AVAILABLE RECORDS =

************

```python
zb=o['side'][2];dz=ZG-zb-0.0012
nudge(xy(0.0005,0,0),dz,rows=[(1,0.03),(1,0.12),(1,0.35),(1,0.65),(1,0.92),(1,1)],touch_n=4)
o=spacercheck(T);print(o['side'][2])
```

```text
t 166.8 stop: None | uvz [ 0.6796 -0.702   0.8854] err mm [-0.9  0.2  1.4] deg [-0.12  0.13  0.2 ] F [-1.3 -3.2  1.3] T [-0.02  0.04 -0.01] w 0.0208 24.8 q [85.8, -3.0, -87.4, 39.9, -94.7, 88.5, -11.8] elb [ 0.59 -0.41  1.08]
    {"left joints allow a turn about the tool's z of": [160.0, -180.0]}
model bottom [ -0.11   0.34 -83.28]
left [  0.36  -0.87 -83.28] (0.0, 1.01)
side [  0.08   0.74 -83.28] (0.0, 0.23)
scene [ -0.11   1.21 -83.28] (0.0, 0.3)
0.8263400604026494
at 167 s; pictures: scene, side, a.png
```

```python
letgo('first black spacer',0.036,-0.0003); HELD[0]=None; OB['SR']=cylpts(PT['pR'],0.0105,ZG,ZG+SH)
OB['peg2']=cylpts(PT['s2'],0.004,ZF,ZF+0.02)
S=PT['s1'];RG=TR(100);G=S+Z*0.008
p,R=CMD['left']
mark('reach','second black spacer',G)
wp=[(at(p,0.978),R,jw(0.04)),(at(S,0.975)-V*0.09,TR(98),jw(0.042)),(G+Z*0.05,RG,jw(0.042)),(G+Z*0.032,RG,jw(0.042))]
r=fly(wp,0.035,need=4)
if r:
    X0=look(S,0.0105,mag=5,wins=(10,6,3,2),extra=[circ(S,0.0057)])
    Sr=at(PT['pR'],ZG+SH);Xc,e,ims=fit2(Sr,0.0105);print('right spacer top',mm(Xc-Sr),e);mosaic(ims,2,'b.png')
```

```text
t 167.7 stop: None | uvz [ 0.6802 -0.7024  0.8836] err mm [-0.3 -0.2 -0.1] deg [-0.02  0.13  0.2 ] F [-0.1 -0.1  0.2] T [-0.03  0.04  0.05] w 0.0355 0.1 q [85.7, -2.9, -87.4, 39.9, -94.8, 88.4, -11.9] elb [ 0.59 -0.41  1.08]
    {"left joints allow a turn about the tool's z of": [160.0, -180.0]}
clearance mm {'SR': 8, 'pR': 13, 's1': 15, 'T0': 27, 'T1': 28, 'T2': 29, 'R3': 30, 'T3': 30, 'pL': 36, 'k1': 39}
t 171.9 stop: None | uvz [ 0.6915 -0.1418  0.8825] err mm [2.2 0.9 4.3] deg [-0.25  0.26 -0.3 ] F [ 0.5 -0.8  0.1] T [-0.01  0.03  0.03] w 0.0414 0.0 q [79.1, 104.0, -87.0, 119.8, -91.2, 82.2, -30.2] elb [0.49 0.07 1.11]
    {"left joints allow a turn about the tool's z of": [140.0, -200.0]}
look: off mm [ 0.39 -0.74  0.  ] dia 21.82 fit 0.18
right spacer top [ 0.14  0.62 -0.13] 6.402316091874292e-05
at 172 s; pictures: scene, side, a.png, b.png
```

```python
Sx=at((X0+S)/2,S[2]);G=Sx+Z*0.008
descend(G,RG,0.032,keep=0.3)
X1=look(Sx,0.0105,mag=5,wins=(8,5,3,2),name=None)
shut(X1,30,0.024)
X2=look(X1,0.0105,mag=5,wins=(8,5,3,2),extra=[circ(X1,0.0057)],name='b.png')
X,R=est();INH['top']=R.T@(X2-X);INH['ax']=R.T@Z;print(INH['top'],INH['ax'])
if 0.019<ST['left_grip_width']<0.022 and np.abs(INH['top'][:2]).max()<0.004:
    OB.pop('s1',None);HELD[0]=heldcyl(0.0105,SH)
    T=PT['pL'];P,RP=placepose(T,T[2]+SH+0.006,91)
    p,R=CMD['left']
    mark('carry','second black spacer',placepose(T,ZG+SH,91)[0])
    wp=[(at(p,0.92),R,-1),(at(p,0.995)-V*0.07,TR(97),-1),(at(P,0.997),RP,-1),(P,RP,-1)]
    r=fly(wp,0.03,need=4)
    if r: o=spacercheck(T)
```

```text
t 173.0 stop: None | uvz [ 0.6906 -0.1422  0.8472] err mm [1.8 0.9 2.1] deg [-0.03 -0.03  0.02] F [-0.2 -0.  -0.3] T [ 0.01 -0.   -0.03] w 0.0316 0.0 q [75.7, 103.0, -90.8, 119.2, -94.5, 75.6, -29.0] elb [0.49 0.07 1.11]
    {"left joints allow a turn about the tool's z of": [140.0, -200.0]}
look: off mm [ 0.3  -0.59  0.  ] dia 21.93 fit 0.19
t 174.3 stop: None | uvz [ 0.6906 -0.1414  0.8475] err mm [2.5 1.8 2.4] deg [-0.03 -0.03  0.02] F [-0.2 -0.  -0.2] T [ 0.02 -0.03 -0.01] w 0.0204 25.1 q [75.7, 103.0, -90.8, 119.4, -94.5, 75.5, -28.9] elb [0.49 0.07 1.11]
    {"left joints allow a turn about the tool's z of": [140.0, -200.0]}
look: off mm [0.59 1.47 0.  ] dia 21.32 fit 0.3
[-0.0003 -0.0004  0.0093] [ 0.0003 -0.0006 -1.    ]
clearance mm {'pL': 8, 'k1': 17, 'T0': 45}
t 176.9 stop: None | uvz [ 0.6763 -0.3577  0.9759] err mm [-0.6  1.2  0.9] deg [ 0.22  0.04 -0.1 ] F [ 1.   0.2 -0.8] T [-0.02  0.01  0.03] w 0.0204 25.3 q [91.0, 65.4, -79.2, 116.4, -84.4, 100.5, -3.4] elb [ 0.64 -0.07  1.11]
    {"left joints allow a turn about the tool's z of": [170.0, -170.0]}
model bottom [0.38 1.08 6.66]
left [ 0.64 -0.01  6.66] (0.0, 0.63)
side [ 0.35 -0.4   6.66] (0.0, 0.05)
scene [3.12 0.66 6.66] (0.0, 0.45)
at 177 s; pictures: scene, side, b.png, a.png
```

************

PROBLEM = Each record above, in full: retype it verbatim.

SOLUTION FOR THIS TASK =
```python
zb=o['side'][2];dz=ZG-zb-0.0012
nudge(xy(0.0005,0,0),dz,rows=[(1,0.03),(1,0.12),(1,0.35),(1,0.65),(1,0.92),(1,1)],touch_n=4)
o=spacercheck(T);print(o['side'][2])
```

```text
t 166.8 stop: None | uvz [ 0.6796 -0.702   0.8854] err mm [-0.9  0.2  1.4] deg [-0.12  0.13  0.2 ] F [-1.3 -3.2  1.3] T [-0.02  0.04 -0.01] w 0.0208 24.8 q [85.8, -3.0, -87.4, 39.9, -94.7, 88.5, -11.8] elb [ 0.59 -0.41  1.08]
    {"left joints allow a turn about the tool's z of": [160.0, -180.0]}
model bottom [ -0.11   0.34 -83.28]
left [  0.36  -0.87 -83.28] (0.0, 1.01)
side [  0.08   0.74 -83.28] (0.0, 0.23)
scene [ -0.11   1.21 -83.28] (0.0, 0.3)
0.8263400604026494
at 167 s; pictures: scene, side, a.png
```

```python
letgo('first black spacer',0.036,-0.0003); HELD[0]=None; OB['SR']=cylpts(PT['pR'],0.0105,ZG,ZG+SH)
OB['peg2']=cylpts(PT['s2'],0.004,ZF,ZF+0.02)
S=PT['s1'];RG=TR(100);G=S+Z*0.008
p,R=CMD['left']
mark('reach','second black spacer',G)
wp=[(at(p,0.978),R,jw(0.04)),(at(S,0.975)-V*0.09,TR(98),jw(0.042)),(G+Z*0.05,RG,jw(0.042)),(G+Z*0.032,RG,jw(0.042))]
r=fly(wp,0.035,need=4)
if r:
    X0=look(S,0.0105,mag=5,wins=(10,6,3,2),extra=[circ(S,0.0057)])
    Sr=at(PT['pR'],ZG+SH);Xc,e,ims=fit2(Sr,0.0105);print('right spacer top',mm(Xc-Sr),e);mosaic(ims,2,'b.png')
```

```text
t 167.7 stop: None | uvz [ 0.6802 -0.7024  0.8836] err mm [-0.3 -0.2 -0.1] deg [-0.02  0.13  0.2 ] F [-0.1 -0.1  0.2] T [-0.03  0.04  0.05] w 0.0355 0.1 q [85.7, -2.9, -87.4, 39.9, -94.8, 88.4, -11.9] elb [ 0.59 -0.41  1.08]
    {"left joints allow a turn about the tool's z of": [160.0, -180.0]}
clearance mm {'SR': 8, 'pR': 13, 's1': 15, 'T0': 27, 'T1': 28, 'T2': 29, 'R3': 30, 'T3': 30, 'pL': 36, 'k1': 39}
t 171.9 stop: None | uvz [ 0.6915 -0.1418  0.8825] err mm [2.2 0.9 4.3] deg [-0.25  0.26 -0.3 ] F [ 0.5 -0.8  0.1] T [-0.01  0.03  0.03] w 0.0414 0.0 q [79.1, 104.0, -87.0, 119.8, -91.2, 82.2, -30.2] elb [0.49 0.07 1.11]
    {"left joints allow a turn about the tool's z of": [140.0, -200.0]}
look: off mm [ 0.39 -0.74  0.  ] dia 21.82 fit 0.18
right spacer top [ 0.14  0.62 -0.13] 6.402316091874292e-05
at 172 s; pictures: scene, side, a.png, b.png
```

```python
Sx=at((X0+S)/2,S[2]);G=Sx+Z*0.008
descend(G,RG,0.032,keep=0.3)
X1=look(Sx,0.0105,mag=5,wins=(8,5,3,2),name=None)
shut(X1,30,0.024)
X2=look(X1,0.0105,mag=5,wins=(8,5,3,2),extra=[circ(X1,0.0057)],name='b.png')
X,R=est();INH['top']=R.T@(X2-X);INH['ax']=R.T@Z;print(INH['top'],INH['ax'])
if 0.019<ST['left_grip_width']<0.022 and np.abs(INH['top'][:2]).max()<0.004:
    OB.pop('s1',None);HELD[0]=heldcyl(0.0105,SH)
    T=PT['pL'];P,RP=placepose(T,T[2]+SH+0.006,91)
    p,R=CMD['left']
    mark('carry','second black spacer',placepose(T,ZG+SH,91)[0])
    wp=[(at(p,0.92),R,-1),(at(p,0.995)-V*0.07,TR(97),-1),(at(P,0.997),RP,-1),(P,RP,-1)]
    r=fly(wp,0.03,need=4)
    if r: o=spacercheck(T)
```

```text
t 173.0 stop: None | uvz [ 0.6906 -0.1422  0.8472] err mm [1.8 0.9 2.1] deg [-0.03 -0.03  0.02] F [-0.2 -0.  -0.3] T [ 0.01 -0.   -0.03] w 0.0316 0.0 q [75.7, 103.0, -90.8, 119.2, -94.5, 75.6, -29.0] elb [0.49 0.07 1.11]
    {"left joints allow a turn about the tool's z of": [140.0, -200.0]}
look: off mm [ 0.3  -0.59  0.  ] dia 21.93 fit 0.19
t 174.3 stop: None | uvz [ 0.6906 -0.1414  0.8475] err mm [2.5 1.8 2.4] deg [-0.03 -0.03  0.02] F [-0.2 -0.  -0.2] T [ 0.02 -0.03 -0.01] w 0.0204 25.1 q [75.7, 103.0, -90.8, 119.4, -94.5, 75.5, -28.9] elb [0.49 0.07 1.11]
    {"left joints allow a turn about the tool's z of": [140.0, -200.0]}
look: off mm [0.59 1.47 0.  ] dia 21.32 fit 0.3
[-0.0003 -0.0004  0.0093] [ 0.0003 -0.0006 -1.    ]
clearance mm {'pL': 8, 'k1': 17, 'T0': 45}
t 176.9 stop: None | uvz [ 0.6763 -0.3577  0.9759] err mm [-0.6  1.2  0.9] deg [ 0.22  0.04 -0.1 ] F [ 1.   0.2 -0.8] T [-0.02  0.01  0.03] w 0.0204 25.3 q [91.0, 65.4, -79.2, 116.4, -84.4, 100.5, -3.4] elb [ 0.64 -0.07  1.11]
    {"left joints allow a turn about the tool's z of": [170.0, -170.0]}
model bottom [0.38 1.08 6.66]
left [ 0.64 -0.01  6.66] (0.0, 0.63)
side [ 0.35 -0.4   6.66] (0.0, 0.05)
scene [3.12 0.66 6.66] (0.0, 0.45)
at 177 s; pictures: scene, side, b.png, a.png
```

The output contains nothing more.